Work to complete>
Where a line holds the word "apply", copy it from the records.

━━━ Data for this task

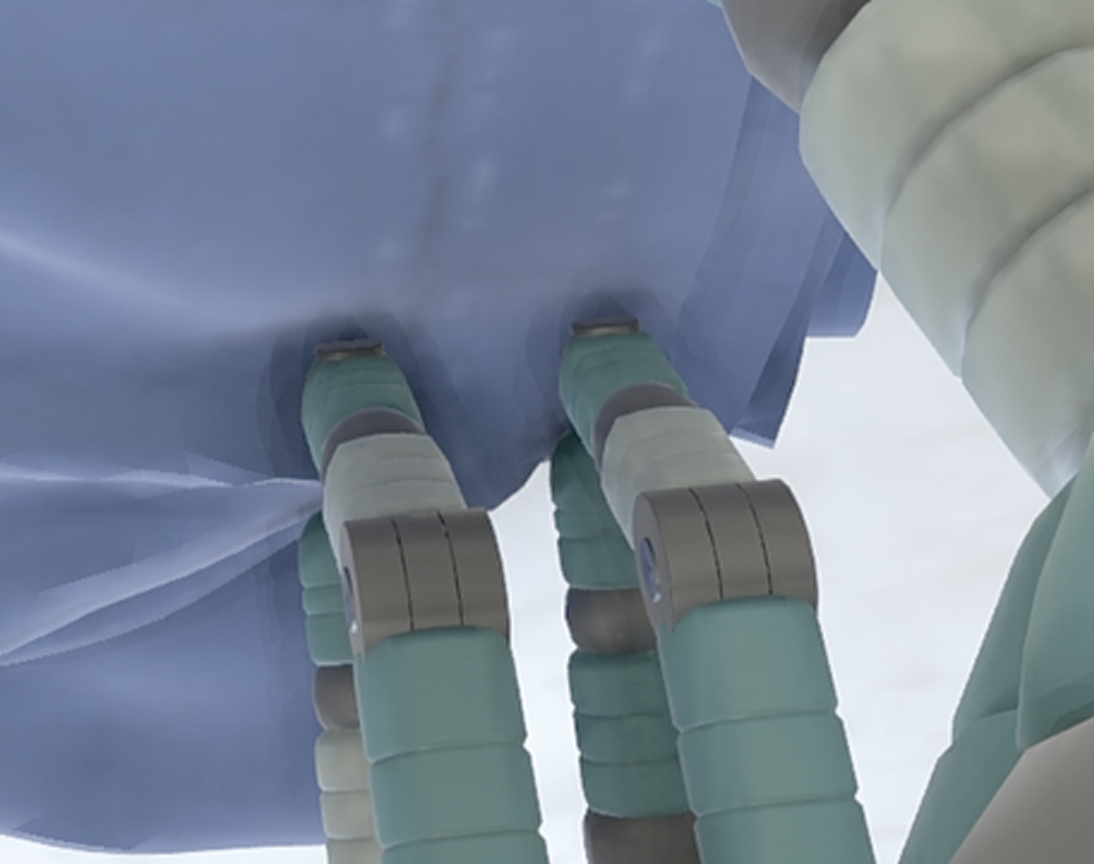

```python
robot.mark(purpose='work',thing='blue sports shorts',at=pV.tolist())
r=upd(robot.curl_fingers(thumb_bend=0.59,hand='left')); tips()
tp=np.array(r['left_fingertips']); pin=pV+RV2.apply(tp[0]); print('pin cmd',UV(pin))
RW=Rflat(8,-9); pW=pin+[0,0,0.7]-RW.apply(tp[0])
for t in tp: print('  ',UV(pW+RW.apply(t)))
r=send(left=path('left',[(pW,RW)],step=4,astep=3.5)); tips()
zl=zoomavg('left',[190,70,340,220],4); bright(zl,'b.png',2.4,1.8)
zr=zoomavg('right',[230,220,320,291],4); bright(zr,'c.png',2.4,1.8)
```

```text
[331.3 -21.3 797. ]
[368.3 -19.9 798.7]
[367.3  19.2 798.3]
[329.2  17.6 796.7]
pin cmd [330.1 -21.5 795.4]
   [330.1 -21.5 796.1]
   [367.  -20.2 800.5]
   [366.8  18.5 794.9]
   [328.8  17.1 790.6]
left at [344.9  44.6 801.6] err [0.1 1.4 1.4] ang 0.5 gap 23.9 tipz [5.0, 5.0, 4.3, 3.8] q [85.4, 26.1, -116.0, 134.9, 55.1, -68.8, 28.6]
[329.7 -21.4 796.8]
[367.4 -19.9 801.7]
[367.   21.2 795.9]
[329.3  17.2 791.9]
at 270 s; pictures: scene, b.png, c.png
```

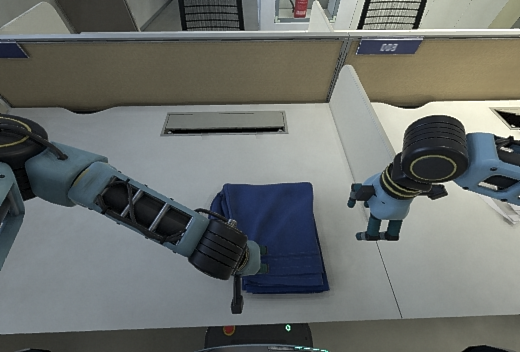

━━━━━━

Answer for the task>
tp=np.array(r['left_fingertips']); pin=pV+RV2.apply(tp[0]); print('pin cmd',UV(pin))
RW=Rflat(8,-9); pW=pin+[0,0,0.7]-RW.apply(tp[0])
for t in tp: print('  ',UV(pW+RW.apply(t)))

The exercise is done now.